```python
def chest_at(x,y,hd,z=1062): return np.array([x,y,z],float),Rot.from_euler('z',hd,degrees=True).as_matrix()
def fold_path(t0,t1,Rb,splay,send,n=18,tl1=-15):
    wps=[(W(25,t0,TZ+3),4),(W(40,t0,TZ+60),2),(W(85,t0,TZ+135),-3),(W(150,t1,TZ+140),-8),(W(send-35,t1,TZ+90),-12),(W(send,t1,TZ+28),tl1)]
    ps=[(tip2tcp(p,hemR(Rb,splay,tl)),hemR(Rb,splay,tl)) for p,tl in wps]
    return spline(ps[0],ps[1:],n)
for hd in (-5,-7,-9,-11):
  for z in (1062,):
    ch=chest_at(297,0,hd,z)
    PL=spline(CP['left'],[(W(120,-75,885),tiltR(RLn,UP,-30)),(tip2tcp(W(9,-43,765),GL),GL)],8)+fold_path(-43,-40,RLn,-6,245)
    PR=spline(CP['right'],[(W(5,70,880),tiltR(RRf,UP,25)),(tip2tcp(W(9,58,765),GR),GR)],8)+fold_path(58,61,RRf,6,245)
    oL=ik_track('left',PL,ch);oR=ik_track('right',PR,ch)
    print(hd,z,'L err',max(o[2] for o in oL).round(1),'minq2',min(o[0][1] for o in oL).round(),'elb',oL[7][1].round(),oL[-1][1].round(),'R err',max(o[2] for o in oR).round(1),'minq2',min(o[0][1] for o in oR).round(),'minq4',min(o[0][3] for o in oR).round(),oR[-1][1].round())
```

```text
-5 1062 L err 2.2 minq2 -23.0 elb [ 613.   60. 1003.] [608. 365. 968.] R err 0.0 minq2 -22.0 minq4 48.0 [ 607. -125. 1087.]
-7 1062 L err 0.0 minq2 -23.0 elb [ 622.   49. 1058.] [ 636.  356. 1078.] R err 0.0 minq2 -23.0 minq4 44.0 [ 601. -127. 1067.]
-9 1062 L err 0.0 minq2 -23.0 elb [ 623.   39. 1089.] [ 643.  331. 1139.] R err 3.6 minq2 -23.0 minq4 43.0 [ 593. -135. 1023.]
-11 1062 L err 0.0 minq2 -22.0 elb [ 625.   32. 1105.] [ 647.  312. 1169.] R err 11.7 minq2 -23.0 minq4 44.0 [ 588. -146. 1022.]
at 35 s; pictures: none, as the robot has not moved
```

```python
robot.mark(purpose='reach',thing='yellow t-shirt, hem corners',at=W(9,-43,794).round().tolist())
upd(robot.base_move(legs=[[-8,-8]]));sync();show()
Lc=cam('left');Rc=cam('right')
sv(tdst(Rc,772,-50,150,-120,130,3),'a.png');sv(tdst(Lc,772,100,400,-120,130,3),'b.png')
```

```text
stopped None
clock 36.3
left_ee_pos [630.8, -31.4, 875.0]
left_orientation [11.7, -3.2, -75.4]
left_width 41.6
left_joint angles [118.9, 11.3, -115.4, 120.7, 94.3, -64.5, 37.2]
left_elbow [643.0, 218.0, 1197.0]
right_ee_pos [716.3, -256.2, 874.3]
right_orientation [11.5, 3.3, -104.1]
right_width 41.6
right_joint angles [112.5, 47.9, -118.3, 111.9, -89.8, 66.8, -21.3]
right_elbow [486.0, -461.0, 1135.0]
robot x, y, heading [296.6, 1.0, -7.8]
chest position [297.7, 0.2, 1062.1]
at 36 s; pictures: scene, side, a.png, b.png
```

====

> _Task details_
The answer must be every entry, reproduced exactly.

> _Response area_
```python
def chest_at(x,y,hd,z=1062): return np.array([x,y,z],float),Rot.from_euler('z',hd,degrees=True).as_matrix()
def fold_path(t0,t1,Rb,splay,send,n=18,tl1=-15):
    wps=[(W(25,t0,TZ+3),4),(W(40,t0,TZ+60),2),(W(85,t0,TZ+135),-3),(W(150,t1,TZ+140),-8),(W(send-35,t1,TZ+90),-12),(W(send,t1,TZ+28),tl1)]
    ps=[(tip2tcp(p,hemR(Rb,splay,tl)),hemR(Rb,splay,tl)) for p,tl in wps]
    return spline(ps[0],ps[1:],n)
for hd in (-5,-7,-9,-11):
  for z in (1062,):
    ch=chest_at(297,0,hd,z)
    PL=spline(CP['left'],[(W(120,-75,885),tiltR(RLn,UP,-30)),(tip2tcp(W(9,-43,765),GL),GL)],8)+fold_path(-43,-40,RLn,-6,245)
    PR=spline(CP['right'],[(W(5,70,880),tiltR(RRf,UP,25)),(tip2tcp(W(9,58,765),GR),GR)],8)+fold_path(58,61,RRf,6,245)
    oL=ik_track('left',PL,ch);oR=ik_track('right',PR,ch)
    print(hd,z,'L err',max(o[2] for o in oL).round(1),'minq2',min(o[0][1] for o in oL).round(),'elb',oL[7][1].round(),oL[-1][1].round(),'R err',max(o[2] for o in oR).round(1),'minq2',min(o[0][1] for o in oR).round(),'minq4',min(o[0][3] for o in oR).round(),oR[-1][1].round())
```

```text
-5 1062 L err 2.2 minq2 -23.0 elb [ 613.   60. 1003.] [608. 365. 968.] R err 0.0 minq2 -22.0 minq4 48.0 [ 607. -125. 1087.]
-7 1062 L err 0.0 minq2 -23.0 elb [ 622.   49. 1058.] [ 636.  356. 1078.] R err 0.0 minq2 -23.0 minq4 44.0 [ 601. -127. 1067.]
-9 1062 L err 0.0 minq2 -23.0 elb [ 623.   39. 1089.] [ 643.  331. 1139.] R err 3.6 minq2 -23.0 minq4 43.0 [ 593. -135. 1023.]
-11 1062 L err 0.0 minq2 -22.0 elb [ 625.   32. 1105.] [ 647.  312. 1169.] R err 11.7 minq2 -23.0 minq4 44.0 [ 588. -146. 1022.]
at 35 s; pictures: none, as the robot has not moved
```

```python
robot.mark(purpose='reach',thing='yellow t-shirt, hem corners',at=W(9,-43,794).round().tolist())
upd(robot.base_move(legs=[[-8,-8]]));sync();show()
Lc=cam('left');Rc=cam('right')
sv(tdst(Rc,772,-50,150,-120,130,3),'a.png');sv(tdst(Lc,772,100,400,-120,130,3),'b.png')
```

```text
stopped None
clock 36.3
left_ee_pos [630.8, -31.4, 875.0]
left_orientation [11.7, -3.2, -75.4]
left_width 41.6
left_joint angles [118.9, 11.3, -115.4, 120.7, 94.3, -64.5, 37.2]
left_elbow [643.0, 218.0, 1197.0]
right_ee_pos [716.3, -256.2, 874.3]
right_orientation [11.5, 3.3, -104.1]
right_width 41.6
right_joint angles [112.5, 47.9, -118.3, 111.9, -89.8, 66.8, -21.3]
right_elbow [486.0, -461.0, 1135.0]
robot x, y, heading [296.6, 1.0, -7.8]
chest position [297.7, 0.2, 1062.1]
at 36 s; pictures: scene, side, a.png, b.png
```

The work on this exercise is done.